Coronavirus Diaries: Week One

After four years of the worst president in the history of the United States, and two autumns in a row of choking on smokey air, and one with widespread power outages, we’ve all, (if only unconsciously) been expecting something worse.
My family and I have been sheltering in place for a full week now. My hips hurt from sitting, and my eyes often burn from Zooming/teaching online, reading articles about teaching online, e-mailing, grading papers, and all the other stuff we do online which I’ve cut back on because there’s less time.
You’ve probably noticed this too. If you’re working from home, the time just disappears. Twice today, I looked at the clock and had eight to ten minutes before a Zoom session. When I looked up again, in what felt like only three minutes, I was late or about to be late — about to be late for a meeting that I didn’t even have to leave my house to get to.
And then there’s that thing where, since you’re at home, there are so many things you could do that you can’t figure out which one you should do first, Separating the urgent work-related and urgent home-related tasks has, in just a week, become impossible. Do I defrost something for dinner or answer this e-mail since I forgot to take anything out of the freezer this morning because I was logged into a webinar about an online tutoring platform, and because If I don’t do it now, I will likely forget again (And YES, I know how lucky I am to still have a job)?

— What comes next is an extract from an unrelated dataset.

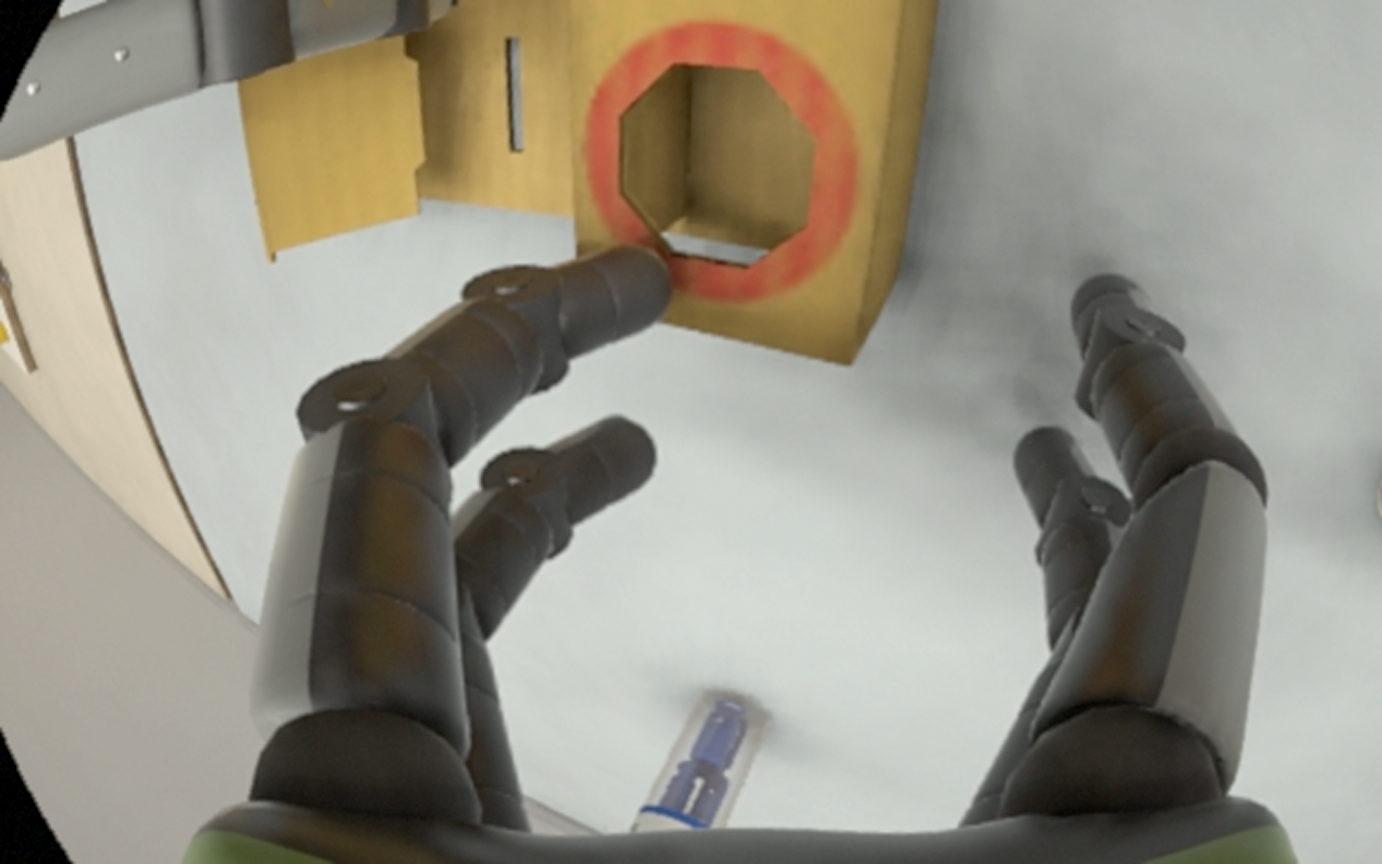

But already this week, my son, Luis, and niece (and ahijada) Jasmine, helped me clean the house. Thursday, Jasmine cooked dinner while I sewed. I also taught my son to play gin rummy, my marido hand-washed some dishes all on his own, and I resisted the urge to encourage my mom to leave the small town where she lives to come here and stay with us rather than being alone. She’s in a high-risk category, so she’s much safer where lives in Tuolumne because no cases have yet been reported. After years of turmoil during my teens and twenties, my mom and I have become rather close, twin loud-laughers, twin wine-lover, and twin sewists. The older we both get, the harder it is for us to be apart for any real length of time.

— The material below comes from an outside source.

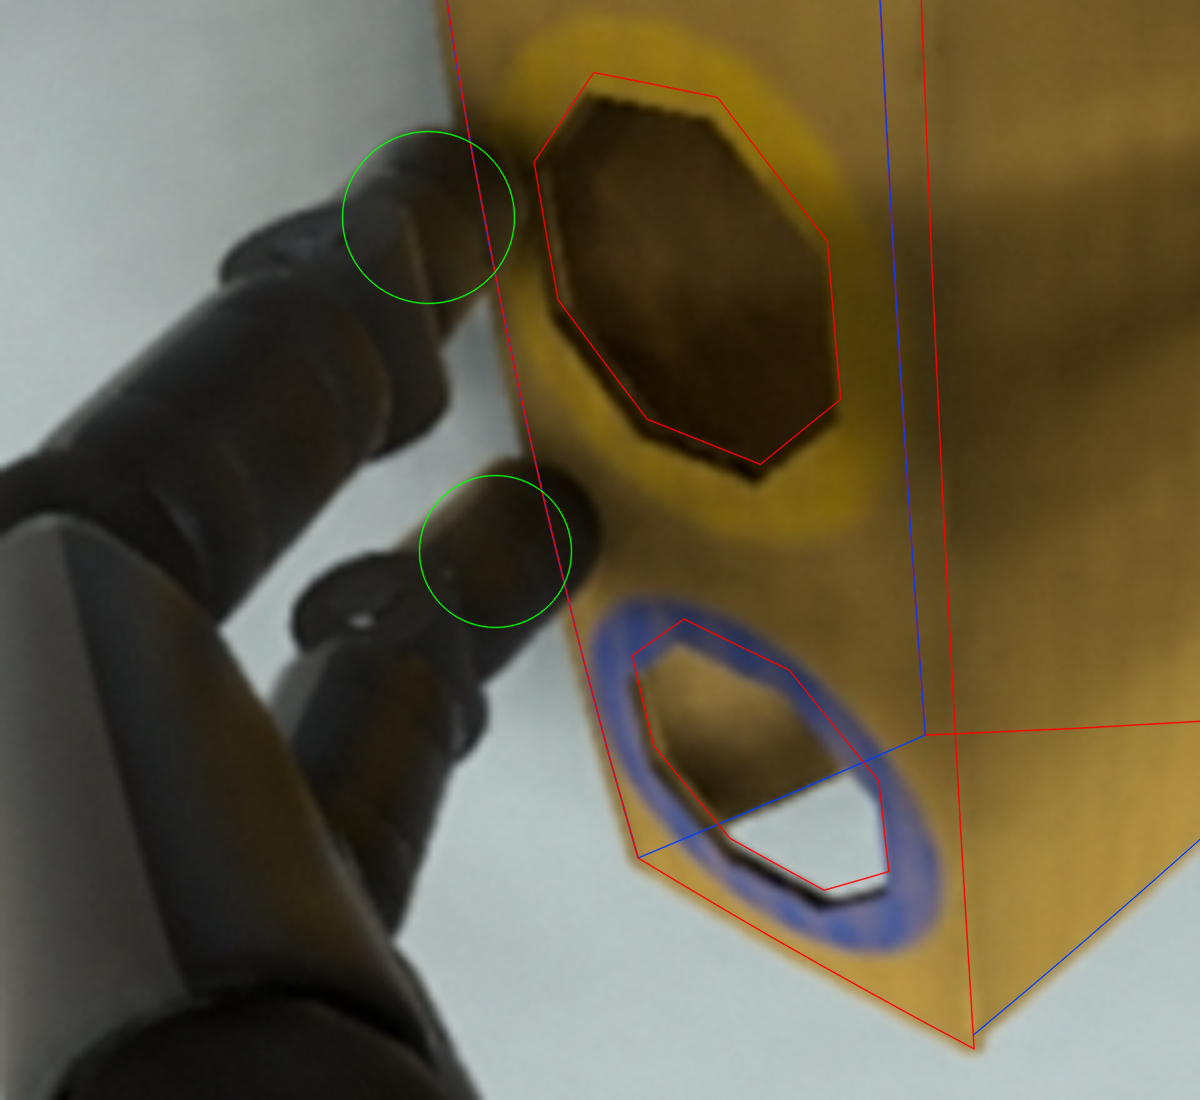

While it’s hard not knowing when we’ll sit again at my dining room table, each behind her own sewing machine, racing to see who can finish her project first, I am feeling like a lot of parents of teenagers. I can’t help being so terribly happy by much they have been at home. Both have gone out for short periods to hike outdoors with friends or skateboard, but mostly they have been home, following the shelter-in-place order, looking to be kept company and comforted too. There have been moments when they are like Laura and Mary of Little House on the Prairie on cold winter days, their willingness to cook and clean to pass the time and to make the most of our rations. And Luis plays the piano, jazz standards, Andalucia by Ernesto Lecuona, and Bach, and Jasmine endures my endless loud singing along to REM’s “It’s the End of the World,” Minutemen’s “Cornona, Zero Boys’ “Civilizations Dying,” and “Womanchrist by Bad Cop Bad Cop.”
I guess the whole house has endured my singing. They know that singing angry punk song is how I’ve coped since I was 13. It’s always helps me feel like I have some power, like we’ll all get through this. I don’t know if we will for sure, but behind the bravado of the lyric “It’s the end of the world as we know it, and I feel fine,” (from REM’s punkest song) is a defiant acknowledgement of truth, a tearing away of lies, a rallying cry for the courage to face reality.